A set consisting of a single vector v is linearly dependent if and only if v = 0? Wouldn't any set consisting of any single vector v be linearly dependent because it can be expressed as a linear combination cv where c = 1? 1 times any vector is itself, right? I don't understand why that would only be true if v = 0. 
 A: A set (better, a list) $v_1,v_2,\dots,v_n$ of vectors is linearly dependent if there exist $a_1,a_2,\dots,a_n$ not all zero with $a_1v_1+a_2v_2+\dots+a_nv_n=0$
If $n=1$, you have your statement:


*

*if $v_1=0$, then $a_1=1$ can be chosen so $a_1v_1=0$, making the list consisting of the zero vector linearly dependent;

*if $v_1\ne0$, then $a_1v_1=0$ implies $a_1=0$; thus the list consisting of $v_1\ne0$ is linearly independent.
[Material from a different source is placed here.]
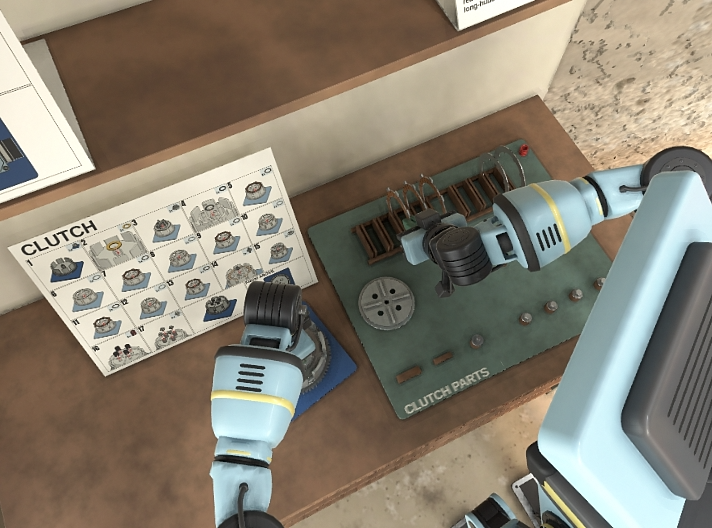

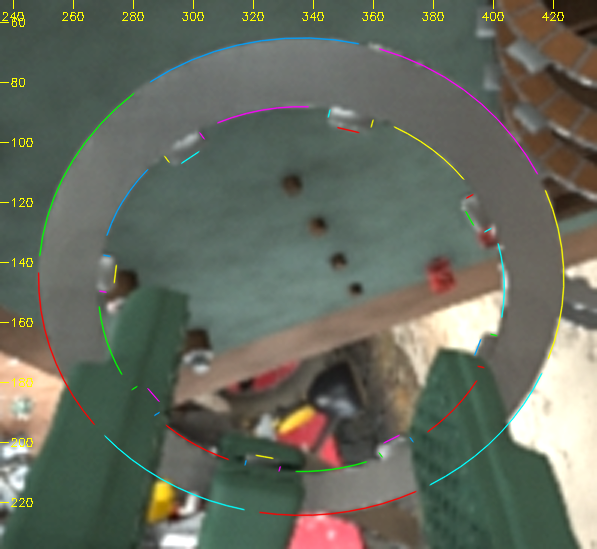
A: The definition of linear independence of a set of vectors $\{v_1,\dots,v_n\}$ is that if $c_1v_1+\cdots+c_nv_n=0$, then $c_1=\cdots=c_n=0$. When there’s only one vector in the set, this is obviously true: the only way to get the zero vector is to multiply this lone vector by zero.   
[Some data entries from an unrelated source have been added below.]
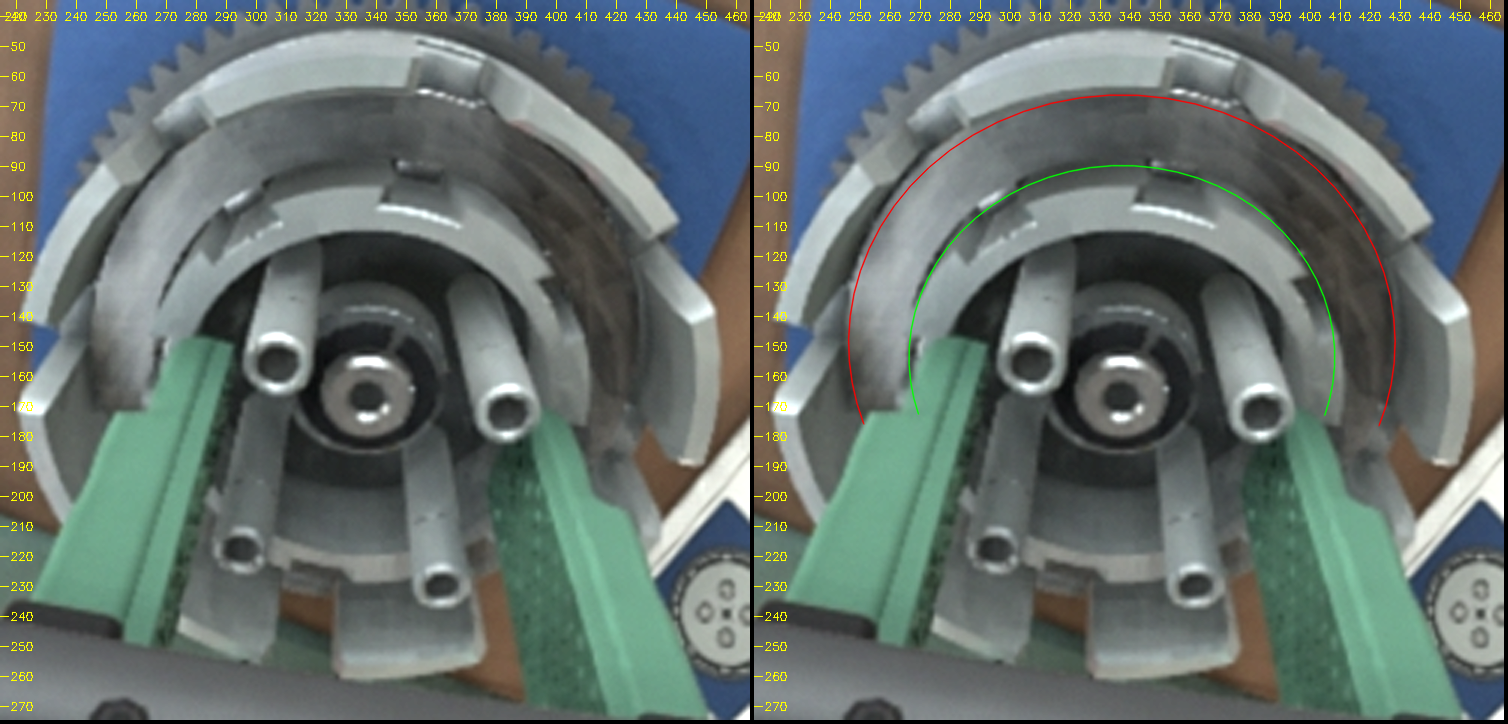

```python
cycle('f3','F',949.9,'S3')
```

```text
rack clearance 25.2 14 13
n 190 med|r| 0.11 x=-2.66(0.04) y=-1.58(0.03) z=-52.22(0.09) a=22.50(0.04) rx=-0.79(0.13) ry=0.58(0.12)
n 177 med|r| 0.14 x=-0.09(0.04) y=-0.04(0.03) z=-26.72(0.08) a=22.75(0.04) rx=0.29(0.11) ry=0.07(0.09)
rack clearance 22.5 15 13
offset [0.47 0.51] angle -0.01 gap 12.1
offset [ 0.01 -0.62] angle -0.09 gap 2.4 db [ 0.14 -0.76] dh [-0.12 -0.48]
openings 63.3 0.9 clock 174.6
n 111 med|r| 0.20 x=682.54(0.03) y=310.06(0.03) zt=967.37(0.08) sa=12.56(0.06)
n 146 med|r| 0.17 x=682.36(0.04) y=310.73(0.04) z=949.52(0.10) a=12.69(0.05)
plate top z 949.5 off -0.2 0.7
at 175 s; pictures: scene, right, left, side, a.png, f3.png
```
This definition is indeed equivalent to saying that the set is linearly dependent if some vector in the set can be written as a linear combination of the other vectors. When there’s only one vector, though, there are no other vectors left over to form this linear combination, so a set consisting of a single vector can’t be linearly dependent.